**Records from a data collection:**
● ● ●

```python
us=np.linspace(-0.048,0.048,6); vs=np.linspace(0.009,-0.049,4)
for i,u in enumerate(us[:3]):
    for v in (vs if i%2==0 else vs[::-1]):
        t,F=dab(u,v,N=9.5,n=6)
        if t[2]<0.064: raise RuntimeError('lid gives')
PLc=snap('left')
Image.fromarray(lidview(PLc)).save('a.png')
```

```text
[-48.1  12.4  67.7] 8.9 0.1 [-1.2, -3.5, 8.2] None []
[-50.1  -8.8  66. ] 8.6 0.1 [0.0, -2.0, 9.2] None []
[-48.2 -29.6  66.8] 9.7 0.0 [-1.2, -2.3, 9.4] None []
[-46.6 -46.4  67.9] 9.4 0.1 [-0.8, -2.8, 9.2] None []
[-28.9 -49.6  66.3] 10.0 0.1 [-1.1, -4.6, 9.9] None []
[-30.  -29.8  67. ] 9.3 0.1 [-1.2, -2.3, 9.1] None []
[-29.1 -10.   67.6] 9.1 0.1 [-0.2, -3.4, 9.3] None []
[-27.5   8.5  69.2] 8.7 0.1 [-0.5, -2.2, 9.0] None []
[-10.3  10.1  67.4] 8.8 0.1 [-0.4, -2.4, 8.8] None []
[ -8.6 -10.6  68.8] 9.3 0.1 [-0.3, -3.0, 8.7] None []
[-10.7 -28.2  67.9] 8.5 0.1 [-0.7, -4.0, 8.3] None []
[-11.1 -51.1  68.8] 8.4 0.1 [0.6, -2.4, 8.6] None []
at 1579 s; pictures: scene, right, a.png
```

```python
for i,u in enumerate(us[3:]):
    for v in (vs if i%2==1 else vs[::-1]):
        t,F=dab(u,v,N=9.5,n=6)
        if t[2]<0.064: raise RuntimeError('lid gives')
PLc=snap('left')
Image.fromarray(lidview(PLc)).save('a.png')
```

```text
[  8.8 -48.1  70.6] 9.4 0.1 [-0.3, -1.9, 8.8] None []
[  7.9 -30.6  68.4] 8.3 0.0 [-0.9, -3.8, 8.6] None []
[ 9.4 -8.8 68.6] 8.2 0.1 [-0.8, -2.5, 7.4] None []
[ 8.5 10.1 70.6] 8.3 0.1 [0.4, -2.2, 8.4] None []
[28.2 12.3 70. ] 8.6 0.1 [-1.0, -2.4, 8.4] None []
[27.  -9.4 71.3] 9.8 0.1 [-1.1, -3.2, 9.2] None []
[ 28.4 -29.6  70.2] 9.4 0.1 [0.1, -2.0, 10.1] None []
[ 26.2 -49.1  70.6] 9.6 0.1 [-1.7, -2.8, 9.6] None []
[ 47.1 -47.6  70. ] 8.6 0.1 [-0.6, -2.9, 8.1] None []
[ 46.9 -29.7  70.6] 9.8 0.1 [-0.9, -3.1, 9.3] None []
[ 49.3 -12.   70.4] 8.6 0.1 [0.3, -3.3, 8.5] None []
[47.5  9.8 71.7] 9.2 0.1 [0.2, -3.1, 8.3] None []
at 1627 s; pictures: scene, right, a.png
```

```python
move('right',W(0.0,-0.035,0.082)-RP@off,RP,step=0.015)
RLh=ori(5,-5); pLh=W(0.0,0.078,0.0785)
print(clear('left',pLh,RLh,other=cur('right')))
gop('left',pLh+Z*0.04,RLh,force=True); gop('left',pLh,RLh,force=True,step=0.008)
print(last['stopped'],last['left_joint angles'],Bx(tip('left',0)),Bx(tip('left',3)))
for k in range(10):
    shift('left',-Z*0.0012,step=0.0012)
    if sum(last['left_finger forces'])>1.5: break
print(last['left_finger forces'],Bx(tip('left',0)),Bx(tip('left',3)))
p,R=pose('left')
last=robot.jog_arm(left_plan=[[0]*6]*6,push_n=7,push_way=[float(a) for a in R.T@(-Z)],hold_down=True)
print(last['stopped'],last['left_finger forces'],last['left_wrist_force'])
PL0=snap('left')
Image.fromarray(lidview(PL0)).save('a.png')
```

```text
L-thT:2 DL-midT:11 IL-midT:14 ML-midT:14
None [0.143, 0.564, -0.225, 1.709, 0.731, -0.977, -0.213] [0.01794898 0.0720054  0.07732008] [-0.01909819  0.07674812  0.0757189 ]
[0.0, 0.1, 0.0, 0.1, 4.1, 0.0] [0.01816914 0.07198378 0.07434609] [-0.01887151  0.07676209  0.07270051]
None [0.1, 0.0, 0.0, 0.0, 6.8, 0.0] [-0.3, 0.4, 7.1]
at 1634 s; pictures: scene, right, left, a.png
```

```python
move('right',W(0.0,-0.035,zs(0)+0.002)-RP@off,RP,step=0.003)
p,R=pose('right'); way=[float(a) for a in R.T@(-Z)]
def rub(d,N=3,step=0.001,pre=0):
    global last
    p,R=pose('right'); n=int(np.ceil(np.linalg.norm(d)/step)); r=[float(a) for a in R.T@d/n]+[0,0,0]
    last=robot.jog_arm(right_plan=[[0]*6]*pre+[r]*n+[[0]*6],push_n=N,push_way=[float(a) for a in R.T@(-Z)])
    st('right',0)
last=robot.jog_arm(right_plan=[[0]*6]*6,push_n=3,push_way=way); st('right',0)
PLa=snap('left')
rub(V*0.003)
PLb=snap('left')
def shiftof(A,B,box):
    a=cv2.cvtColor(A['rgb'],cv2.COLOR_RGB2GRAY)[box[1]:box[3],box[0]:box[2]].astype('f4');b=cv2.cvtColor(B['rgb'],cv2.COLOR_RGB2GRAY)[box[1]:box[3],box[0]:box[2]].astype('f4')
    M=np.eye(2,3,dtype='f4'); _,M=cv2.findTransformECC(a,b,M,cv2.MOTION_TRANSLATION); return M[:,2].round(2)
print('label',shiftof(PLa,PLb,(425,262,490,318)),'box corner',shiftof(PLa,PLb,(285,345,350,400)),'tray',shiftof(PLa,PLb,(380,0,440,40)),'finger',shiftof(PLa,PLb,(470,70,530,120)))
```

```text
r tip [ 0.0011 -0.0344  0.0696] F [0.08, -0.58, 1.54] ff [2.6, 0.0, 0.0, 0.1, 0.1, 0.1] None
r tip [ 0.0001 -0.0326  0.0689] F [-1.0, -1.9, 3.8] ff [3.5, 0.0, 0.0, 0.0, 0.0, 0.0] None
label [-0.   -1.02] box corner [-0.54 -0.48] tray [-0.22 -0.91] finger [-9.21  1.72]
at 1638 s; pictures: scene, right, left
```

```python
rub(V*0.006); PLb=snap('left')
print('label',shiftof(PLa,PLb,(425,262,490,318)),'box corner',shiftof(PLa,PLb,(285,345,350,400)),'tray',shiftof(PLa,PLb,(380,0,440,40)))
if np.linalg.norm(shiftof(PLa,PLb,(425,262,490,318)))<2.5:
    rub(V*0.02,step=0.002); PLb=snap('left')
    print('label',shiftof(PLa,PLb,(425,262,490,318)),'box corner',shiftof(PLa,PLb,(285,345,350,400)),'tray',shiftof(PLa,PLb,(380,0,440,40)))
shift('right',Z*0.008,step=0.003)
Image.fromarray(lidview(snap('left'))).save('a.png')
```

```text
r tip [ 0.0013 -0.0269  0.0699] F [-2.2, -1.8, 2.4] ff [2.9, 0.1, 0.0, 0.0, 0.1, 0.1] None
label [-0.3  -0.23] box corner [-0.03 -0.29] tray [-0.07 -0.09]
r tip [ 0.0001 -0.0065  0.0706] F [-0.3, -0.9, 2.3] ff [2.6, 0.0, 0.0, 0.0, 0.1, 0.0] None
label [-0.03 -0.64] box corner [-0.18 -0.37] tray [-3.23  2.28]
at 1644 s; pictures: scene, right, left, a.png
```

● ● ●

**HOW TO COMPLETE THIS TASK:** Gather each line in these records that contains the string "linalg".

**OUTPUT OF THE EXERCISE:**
    p,R=pose('right'); n=int(np.ceil(np.linalg.norm(d)/step)); r=[float(a) for a in R.T@d/n]+[0,0,0]
if np.linalg.norm(shiftof(PLa,PLb,(425,262,490,318)))<2.5:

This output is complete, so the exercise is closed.